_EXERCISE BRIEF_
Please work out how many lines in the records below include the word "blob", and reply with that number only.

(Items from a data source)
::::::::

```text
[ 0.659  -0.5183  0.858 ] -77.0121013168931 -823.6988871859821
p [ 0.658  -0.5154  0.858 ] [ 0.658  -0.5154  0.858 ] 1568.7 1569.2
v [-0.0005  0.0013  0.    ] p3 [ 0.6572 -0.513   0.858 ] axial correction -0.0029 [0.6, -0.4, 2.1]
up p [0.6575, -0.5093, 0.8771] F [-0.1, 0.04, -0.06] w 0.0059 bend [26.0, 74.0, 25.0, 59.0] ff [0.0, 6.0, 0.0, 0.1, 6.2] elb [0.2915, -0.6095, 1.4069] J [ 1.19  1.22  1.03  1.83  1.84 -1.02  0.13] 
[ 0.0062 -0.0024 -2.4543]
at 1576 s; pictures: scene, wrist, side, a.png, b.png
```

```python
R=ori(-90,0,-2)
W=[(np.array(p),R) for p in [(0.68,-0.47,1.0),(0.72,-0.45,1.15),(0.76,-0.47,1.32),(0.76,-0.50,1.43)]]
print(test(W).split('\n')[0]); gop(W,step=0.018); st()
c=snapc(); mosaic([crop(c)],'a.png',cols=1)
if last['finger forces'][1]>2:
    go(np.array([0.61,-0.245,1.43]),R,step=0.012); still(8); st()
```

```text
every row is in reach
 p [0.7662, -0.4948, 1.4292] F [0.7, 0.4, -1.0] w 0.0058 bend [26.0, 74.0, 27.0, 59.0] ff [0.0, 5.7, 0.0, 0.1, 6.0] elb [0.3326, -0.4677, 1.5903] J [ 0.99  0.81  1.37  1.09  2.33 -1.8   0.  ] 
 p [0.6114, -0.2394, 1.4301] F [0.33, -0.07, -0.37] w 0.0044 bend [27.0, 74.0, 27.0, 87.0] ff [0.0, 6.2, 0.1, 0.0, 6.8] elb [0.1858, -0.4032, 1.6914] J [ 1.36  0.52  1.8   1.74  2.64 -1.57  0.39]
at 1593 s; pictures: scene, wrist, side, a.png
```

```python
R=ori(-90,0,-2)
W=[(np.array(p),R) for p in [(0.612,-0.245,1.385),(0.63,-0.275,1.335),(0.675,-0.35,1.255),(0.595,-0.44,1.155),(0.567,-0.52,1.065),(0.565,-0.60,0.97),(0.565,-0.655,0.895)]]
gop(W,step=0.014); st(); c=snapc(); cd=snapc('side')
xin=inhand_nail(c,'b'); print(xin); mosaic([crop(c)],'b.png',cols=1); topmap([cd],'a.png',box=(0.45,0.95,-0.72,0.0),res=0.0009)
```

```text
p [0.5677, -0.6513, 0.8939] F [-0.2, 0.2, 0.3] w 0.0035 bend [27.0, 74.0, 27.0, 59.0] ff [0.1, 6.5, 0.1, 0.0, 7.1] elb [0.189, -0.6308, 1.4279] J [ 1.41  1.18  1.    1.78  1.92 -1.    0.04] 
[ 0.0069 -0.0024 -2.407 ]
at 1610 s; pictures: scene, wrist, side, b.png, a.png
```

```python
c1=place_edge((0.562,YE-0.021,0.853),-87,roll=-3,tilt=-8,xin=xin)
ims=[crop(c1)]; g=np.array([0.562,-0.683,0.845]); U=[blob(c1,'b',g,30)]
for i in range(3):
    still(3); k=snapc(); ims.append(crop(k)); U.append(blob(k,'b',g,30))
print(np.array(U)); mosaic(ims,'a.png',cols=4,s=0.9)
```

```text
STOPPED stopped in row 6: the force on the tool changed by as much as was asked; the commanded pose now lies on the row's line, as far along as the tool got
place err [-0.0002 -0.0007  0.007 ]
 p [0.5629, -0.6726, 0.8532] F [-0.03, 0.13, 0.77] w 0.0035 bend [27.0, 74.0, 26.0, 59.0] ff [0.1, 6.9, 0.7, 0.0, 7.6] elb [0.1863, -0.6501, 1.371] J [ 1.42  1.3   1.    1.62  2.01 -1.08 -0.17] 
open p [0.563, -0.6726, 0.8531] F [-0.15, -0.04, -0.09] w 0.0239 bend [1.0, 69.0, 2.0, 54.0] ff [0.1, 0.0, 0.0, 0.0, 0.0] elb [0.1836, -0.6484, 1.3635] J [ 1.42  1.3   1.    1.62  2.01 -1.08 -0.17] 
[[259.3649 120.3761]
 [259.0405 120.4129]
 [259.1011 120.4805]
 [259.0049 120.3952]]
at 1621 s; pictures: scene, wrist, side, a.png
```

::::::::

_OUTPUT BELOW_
2